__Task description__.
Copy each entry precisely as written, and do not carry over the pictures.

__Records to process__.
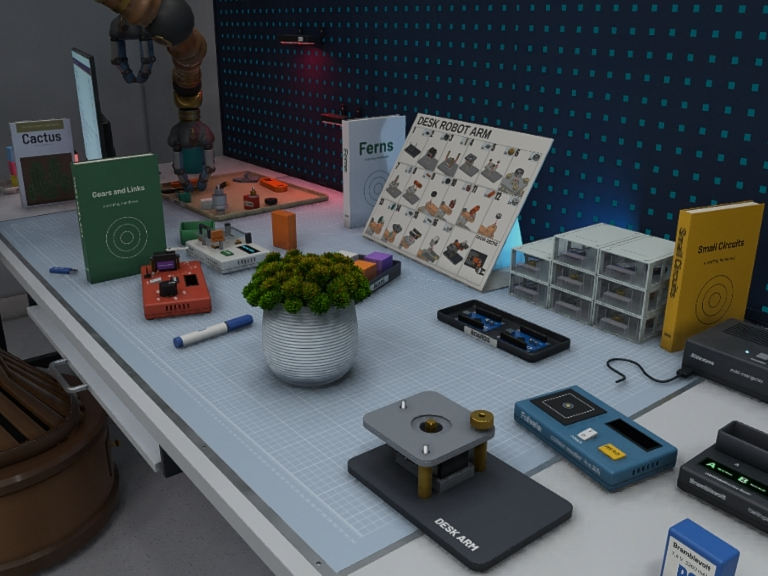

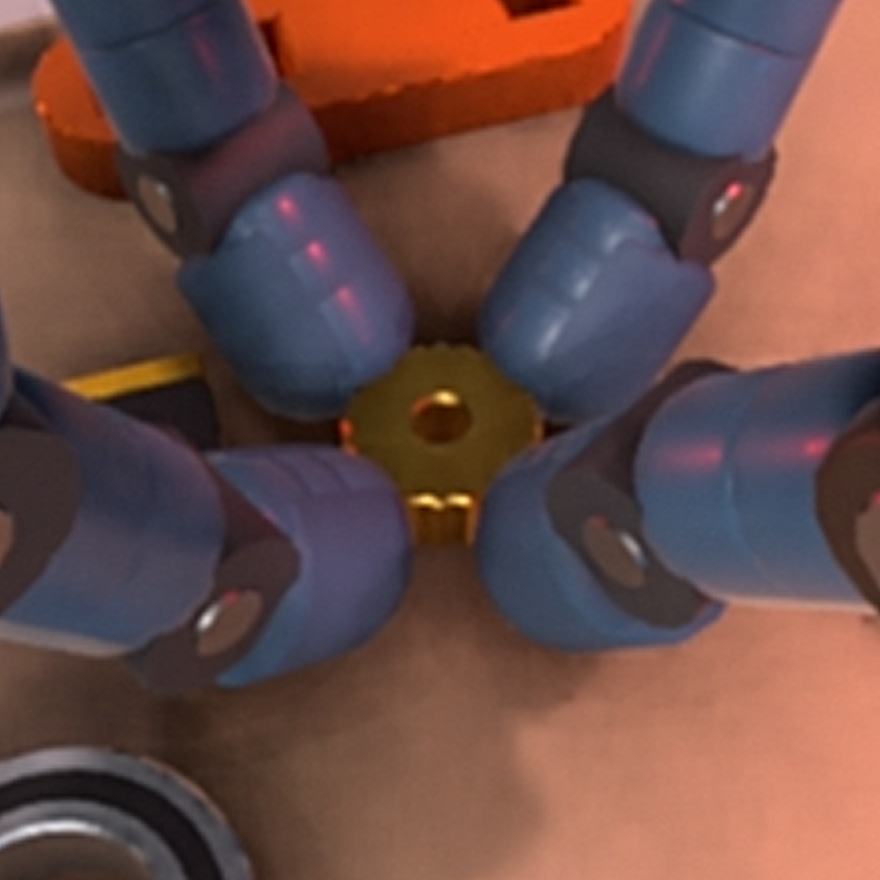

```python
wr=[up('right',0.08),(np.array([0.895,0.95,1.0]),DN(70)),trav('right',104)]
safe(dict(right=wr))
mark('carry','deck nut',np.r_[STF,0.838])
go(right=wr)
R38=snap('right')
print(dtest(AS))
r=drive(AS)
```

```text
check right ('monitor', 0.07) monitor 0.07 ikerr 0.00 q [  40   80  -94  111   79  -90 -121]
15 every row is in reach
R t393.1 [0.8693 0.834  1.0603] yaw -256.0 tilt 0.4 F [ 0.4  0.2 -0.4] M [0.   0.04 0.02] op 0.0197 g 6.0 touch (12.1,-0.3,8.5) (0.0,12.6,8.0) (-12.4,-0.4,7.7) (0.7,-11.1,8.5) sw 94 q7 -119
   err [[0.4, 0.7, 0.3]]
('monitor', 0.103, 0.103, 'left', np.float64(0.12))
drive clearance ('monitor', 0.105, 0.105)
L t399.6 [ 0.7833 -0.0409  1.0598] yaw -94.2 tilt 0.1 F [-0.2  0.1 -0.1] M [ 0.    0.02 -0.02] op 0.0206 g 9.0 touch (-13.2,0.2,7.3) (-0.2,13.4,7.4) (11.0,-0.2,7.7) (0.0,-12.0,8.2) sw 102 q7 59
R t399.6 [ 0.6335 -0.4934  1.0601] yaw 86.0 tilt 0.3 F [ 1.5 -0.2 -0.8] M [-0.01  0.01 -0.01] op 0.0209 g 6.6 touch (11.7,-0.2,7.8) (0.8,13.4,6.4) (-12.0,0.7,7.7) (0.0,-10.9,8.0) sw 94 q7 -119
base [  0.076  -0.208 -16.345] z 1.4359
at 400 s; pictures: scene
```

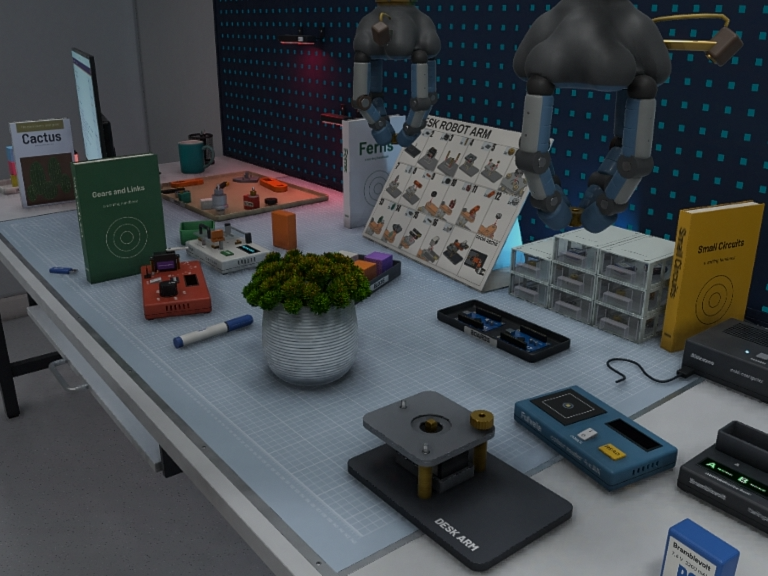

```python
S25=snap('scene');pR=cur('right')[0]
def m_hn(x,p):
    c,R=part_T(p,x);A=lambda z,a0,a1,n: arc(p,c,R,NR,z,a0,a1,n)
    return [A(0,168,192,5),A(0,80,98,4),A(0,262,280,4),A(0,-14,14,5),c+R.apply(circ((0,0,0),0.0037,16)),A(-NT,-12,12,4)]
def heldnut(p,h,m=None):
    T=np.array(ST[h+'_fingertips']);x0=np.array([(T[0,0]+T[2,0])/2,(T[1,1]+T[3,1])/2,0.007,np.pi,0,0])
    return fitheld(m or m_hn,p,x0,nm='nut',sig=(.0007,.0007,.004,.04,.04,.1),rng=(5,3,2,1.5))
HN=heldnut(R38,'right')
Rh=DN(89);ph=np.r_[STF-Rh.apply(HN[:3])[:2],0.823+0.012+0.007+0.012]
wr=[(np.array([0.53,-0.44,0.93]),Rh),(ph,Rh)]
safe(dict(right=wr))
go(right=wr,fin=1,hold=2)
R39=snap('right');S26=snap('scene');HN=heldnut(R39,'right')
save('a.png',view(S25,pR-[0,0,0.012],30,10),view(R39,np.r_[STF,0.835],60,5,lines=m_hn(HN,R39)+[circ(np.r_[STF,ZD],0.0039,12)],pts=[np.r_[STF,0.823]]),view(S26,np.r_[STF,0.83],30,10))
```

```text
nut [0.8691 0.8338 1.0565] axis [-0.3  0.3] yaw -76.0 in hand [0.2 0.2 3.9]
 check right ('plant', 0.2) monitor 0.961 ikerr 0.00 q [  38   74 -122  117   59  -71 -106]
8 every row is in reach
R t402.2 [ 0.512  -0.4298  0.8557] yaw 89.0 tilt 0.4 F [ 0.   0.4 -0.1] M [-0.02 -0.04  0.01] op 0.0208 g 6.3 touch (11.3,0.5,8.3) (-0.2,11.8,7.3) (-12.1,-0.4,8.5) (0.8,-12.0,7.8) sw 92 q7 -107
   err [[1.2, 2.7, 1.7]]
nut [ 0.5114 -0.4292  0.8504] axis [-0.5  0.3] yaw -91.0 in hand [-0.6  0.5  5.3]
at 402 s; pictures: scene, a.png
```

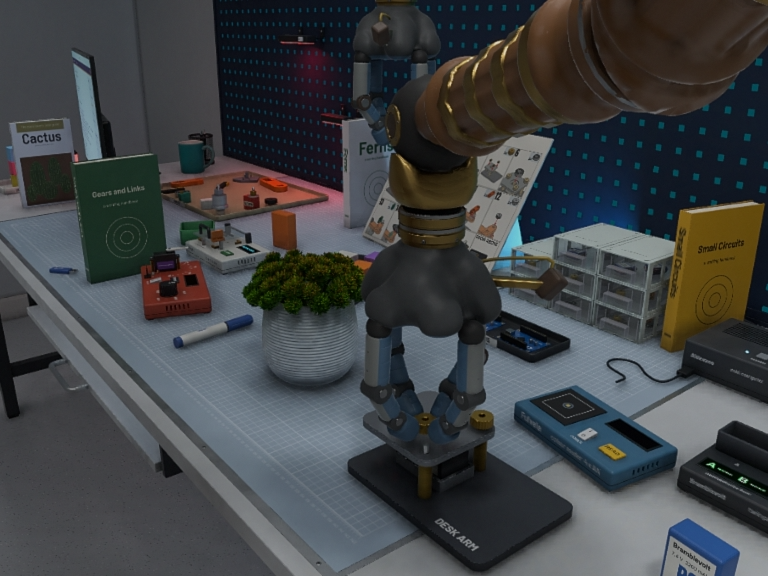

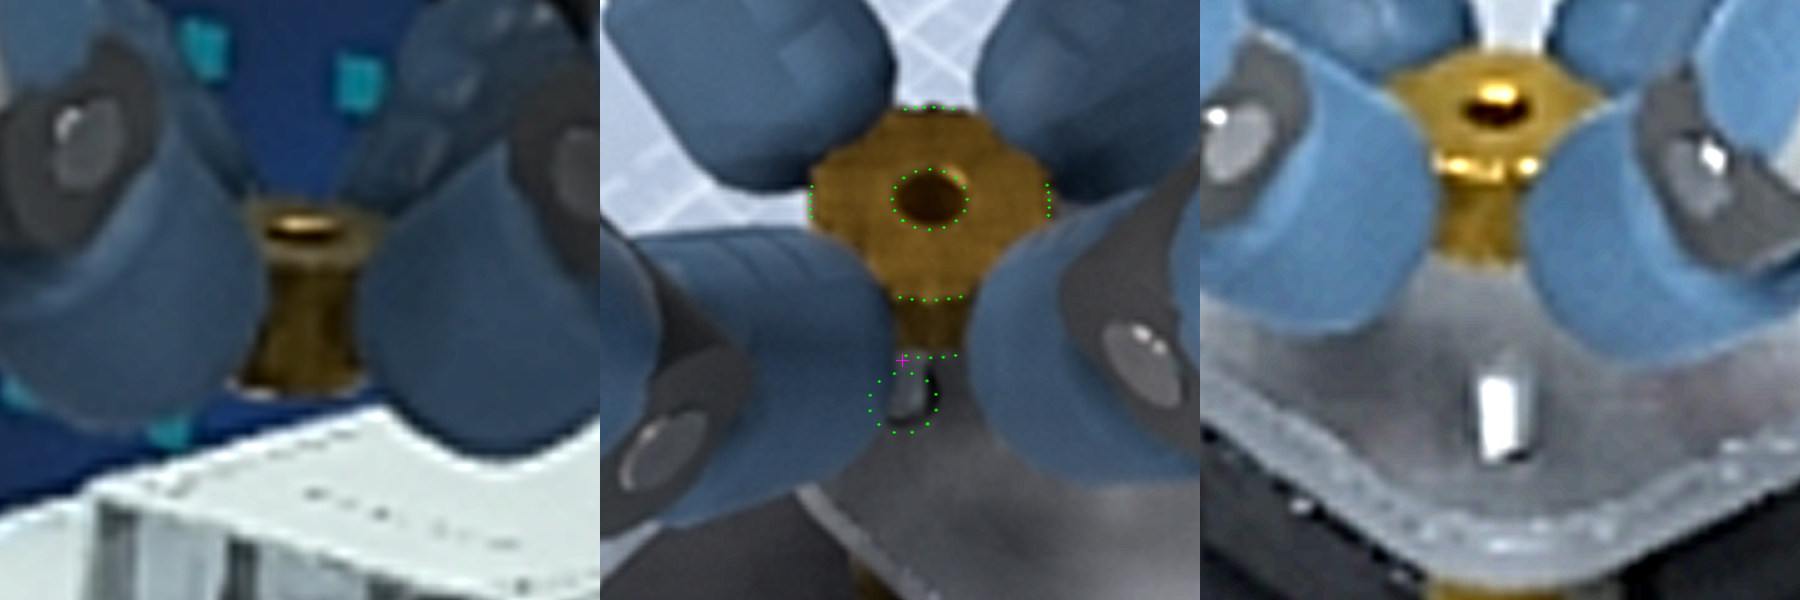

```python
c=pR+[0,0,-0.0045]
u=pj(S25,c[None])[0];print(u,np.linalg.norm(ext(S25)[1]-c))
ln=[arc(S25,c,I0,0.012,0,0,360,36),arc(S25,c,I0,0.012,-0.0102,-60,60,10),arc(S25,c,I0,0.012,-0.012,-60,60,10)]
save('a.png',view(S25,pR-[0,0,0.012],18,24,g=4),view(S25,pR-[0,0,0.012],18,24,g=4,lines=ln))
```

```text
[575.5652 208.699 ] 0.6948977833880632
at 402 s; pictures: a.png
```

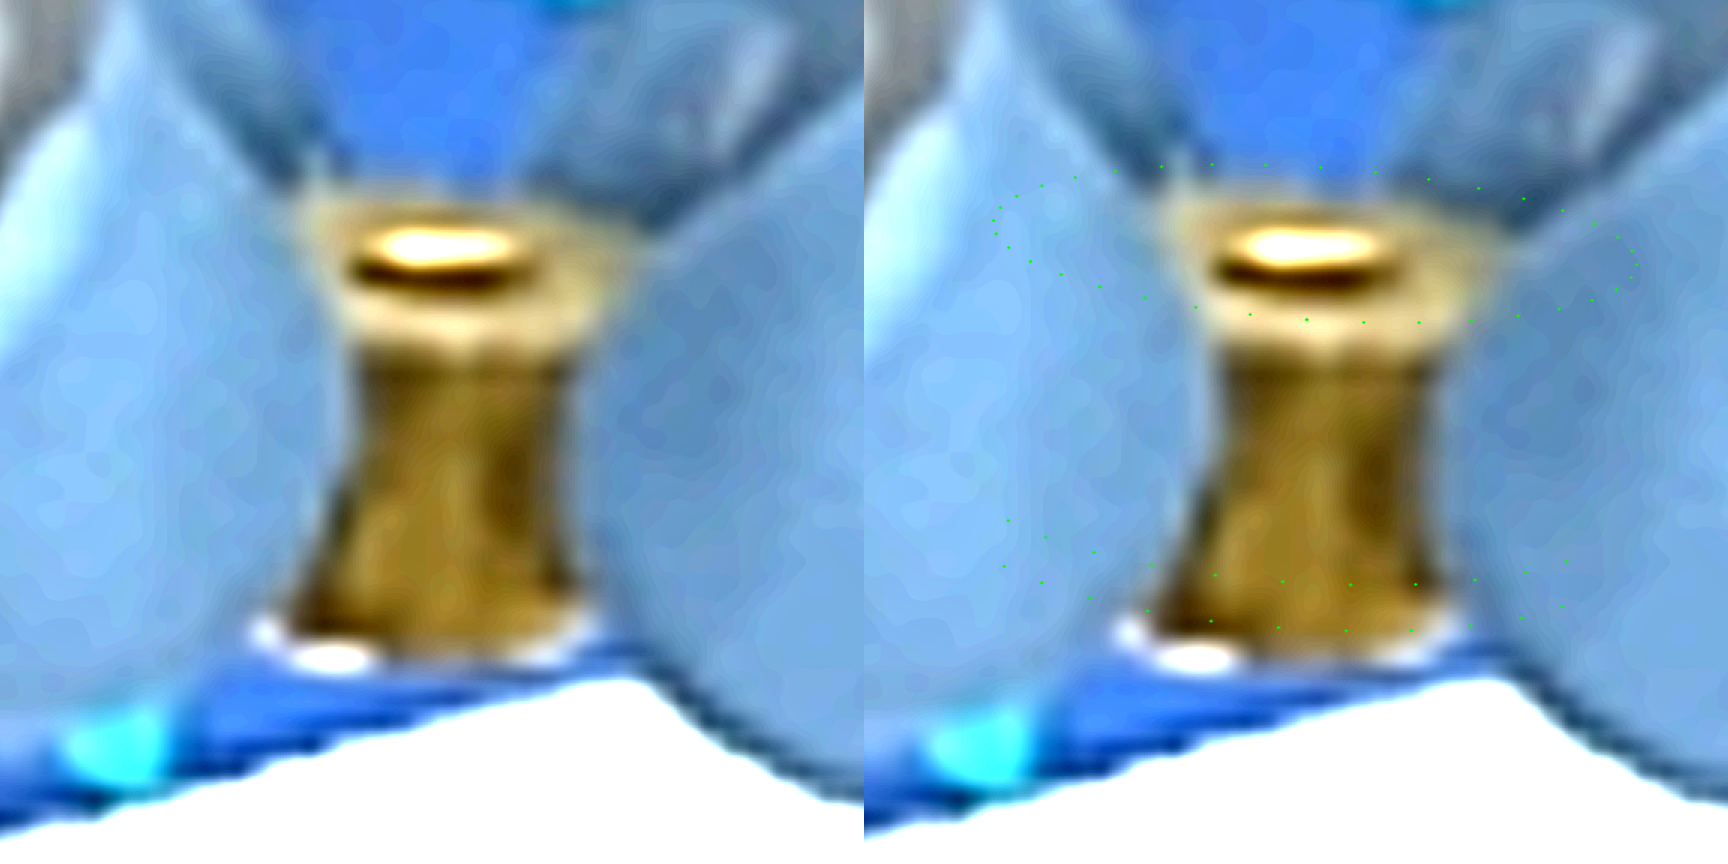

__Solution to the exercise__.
```python
wr=[up('right',0.08),(np.array([0.895,0.95,1.0]),DN(70)),trav('right',104)]
safe(dict(right=wr))
mark('carry','deck nut',np.r_[STF,0.838])
go(right=wr)
R38=snap('right')
print(dtest(AS))
r=drive(AS)
```

```text
check right ('monitor', 0.07) monitor 0.07 ikerr 0.00 q [  40   80  -94  111   79  -90 -121]
15 every row is in reach
R t393.1 [0.8693 0.834  1.0603] yaw -256.0 tilt 0.4 F [ 0.4  0.2 -0.4] M [0.   0.04 0.02] op 0.0197 g 6.0 touch (12.1,-0.3,8.5) (0.0,12.6,8.0) (-12.4,-0.4,7.7) (0.7,-11.1,8.5) sw 94 q7 -119
   err [[0.4, 0.7, 0.3]]
('monitor', 0.103, 0.103, 'left', np.float64(0.12))
drive clearance ('monitor', 0.105, 0.105)
L t399.6 [ 0.7833 -0.0409  1.0598] yaw -94.2 tilt 0.1 F [-0.2  0.1 -0.1] M [ 0.    0.02 -0.02] op 0.0206 g 9.0 touch (-13.2,0.2,7.3) (-0.2,13.4,7.4) (11.0,-0.2,7.7) (0.0,-12.0,8.2) sw 102 q7 59
R t399.6 [ 0.6335 -0.4934  1.0601] yaw 86.0 tilt 0.3 F [ 1.5 -0.2 -0.8] M [-0.01  0.01 -0.01] op 0.0209 g 6.6 touch (11.7,-0.2,7.8) (0.8,13.4,6.4) (-12.0,0.7,7.7) (0.0,-10.9,8.0) sw 94 q7 -119
base [  0.076  -0.208 -16.345] z 1.4359
at 400 s; pictures: scene
```


```python
S25=snap('scene');pR=cur('right')[0]
def m_hn(x,p):
    c,R=part_T(p,x);A=lambda z,a0,a1,n: arc(p,c,R,NR,z,a0,a1,n)
    return [A(0,168,192,5),A(0,80,98,4),A(0,262,280,4),A(0,-14,14,5),c+R.apply(circ((0,0,0),0.0037,16)),A(-NT,-12,12,4)]
def heldnut(p,h,m=None):
    T=np.array(ST[h+'_fingertips']);x0=np.array([(T[0,0]+T[2,0])/2,(T[1,1]+T[3,1])/2,0.007,np.pi,0,0])
    return fitheld(m or m_hn,p,x0,nm='nut',sig=(.0007,.0007,.004,.04,.04,.1),rng=(5,3,2,1.5))
HN=heldnut(R38,'right')
Rh=DN(89);ph=np.r_[STF-Rh.apply(HN[:3])[:2],0.823+0.012+0.007+0.012]
wr=[(np.array([0.53,-0.44,0.93]),Rh),(ph,Rh)]
safe(dict(right=wr))
go(right=wr,fin=1,hold=2)
R39=snap('right');S26=snap('scene');HN=heldnut(R39,'right')
save('a.png',view(S25,pR-[0,0,0.012],30,10),view(R39,np.r_[STF,0.835],60,5,lines=m_hn(HN,R39)+[circ(np.r_[STF,ZD],0.0039,12)],pts=[np.r_[STF,0.823]]),view(S26,np.r_[STF,0.83],30,10))
```

```text
nut [0.8691 0.8338 1.0565] axis [-0.3  0.3] yaw -76.0 in hand [0.2 0.2 3.9]
 check right ('plant', 0.2) monitor 0.961 ikerr 0.00 q [  38   74 -122  117   59  -71 -106]
8 every row is in reach
R t402.2 [ 0.512  -0.4298  0.8557] yaw 89.0 tilt 0.4 F [ 0.   0.4 -0.1] M [-0.02 -0.04  0.01] op 0.0208 g 6.3 touch (11.3,0.5,8.3) (-0.2,11.8,7.3) (-12.1,-0.4,8.5) (0.8,-12.0,7.8) sw 92 q7 -107
   err [[1.2, 2.7, 1.7]]
nut [ 0.5114 -0.4292  0.8504] axis [-0.5  0.3] yaw -91.0 in hand [-0.6  0.5  5.3]
at 402 s; pictures: scene, a.png
```



```python
c=pR+[0,0,-0.0045]
u=pj(S25,c[None])[0];print(u,np.linalg.norm(ext(S25)[1]-c))
ln=[arc(S25,c,I0,0.012,0,0,360,36),arc(S25,c,I0,0.012,-0.0102,-60,60,10),arc(S25,c,I0,0.012,-0.012,-60,60,10)]
save('a.png',view(S25,pR-[0,0,0.012],18,24,g=4),view(S25,pR-[0,0,0.012],18,24,g=4,lines=ln))
```

```text
[575.5652 208.699 ] 0.6948977833880632
at 402 s; pictures: a.png
```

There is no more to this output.